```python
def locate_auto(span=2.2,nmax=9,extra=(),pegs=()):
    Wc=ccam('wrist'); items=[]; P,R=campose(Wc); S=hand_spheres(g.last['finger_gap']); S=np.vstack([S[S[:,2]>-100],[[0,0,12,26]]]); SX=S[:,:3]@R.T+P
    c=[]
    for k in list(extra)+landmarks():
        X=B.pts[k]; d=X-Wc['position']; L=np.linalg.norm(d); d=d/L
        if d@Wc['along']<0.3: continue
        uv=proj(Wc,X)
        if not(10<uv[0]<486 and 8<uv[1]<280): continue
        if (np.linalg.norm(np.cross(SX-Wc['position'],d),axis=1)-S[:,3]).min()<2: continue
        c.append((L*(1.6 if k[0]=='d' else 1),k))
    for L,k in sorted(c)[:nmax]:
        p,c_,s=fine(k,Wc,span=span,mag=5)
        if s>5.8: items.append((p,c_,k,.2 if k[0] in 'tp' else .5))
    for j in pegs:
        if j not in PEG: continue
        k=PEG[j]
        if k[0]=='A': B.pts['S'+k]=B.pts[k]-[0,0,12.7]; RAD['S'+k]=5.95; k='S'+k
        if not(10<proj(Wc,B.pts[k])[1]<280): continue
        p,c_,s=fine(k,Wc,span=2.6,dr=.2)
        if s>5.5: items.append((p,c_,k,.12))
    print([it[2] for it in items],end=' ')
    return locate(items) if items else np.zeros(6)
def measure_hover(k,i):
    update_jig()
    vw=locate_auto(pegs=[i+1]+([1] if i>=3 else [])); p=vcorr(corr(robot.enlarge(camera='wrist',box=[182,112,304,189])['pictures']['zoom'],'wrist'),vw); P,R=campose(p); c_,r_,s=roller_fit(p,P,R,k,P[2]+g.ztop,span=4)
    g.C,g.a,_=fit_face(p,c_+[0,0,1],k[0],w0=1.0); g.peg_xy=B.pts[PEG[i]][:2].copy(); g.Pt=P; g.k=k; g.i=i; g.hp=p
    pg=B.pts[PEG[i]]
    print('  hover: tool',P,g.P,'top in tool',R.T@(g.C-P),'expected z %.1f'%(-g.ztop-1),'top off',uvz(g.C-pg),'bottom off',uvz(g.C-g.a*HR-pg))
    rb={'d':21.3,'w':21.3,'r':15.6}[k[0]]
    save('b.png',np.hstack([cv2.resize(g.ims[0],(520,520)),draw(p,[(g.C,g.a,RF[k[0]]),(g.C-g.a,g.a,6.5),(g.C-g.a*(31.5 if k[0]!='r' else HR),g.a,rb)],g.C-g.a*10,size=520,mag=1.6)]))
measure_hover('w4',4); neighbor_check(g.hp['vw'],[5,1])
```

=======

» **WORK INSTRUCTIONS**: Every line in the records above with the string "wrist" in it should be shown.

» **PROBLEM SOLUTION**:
    Wc=ccam('wrist'); items=[]; P,R=campose(Wc); S=hand_spheres(g.last['finger_gap']); S=np.vstack([S[S[:,2]>-100],[[0,0,12,26]]]); SX=S[:,:3]@R.T+P
    vw=locate_auto(pegs=[i+1]+([1] if i>=3 else [])); p=vcorr(corr(robot.enlarge(camera='wrist',box=[182,112,304,189])['pictures']['zoom'],'wrist'),vw); P,R=campose(p); c_,r_,s=roller_fit(p,P,R,k,P[2]+g.ztop,span=4)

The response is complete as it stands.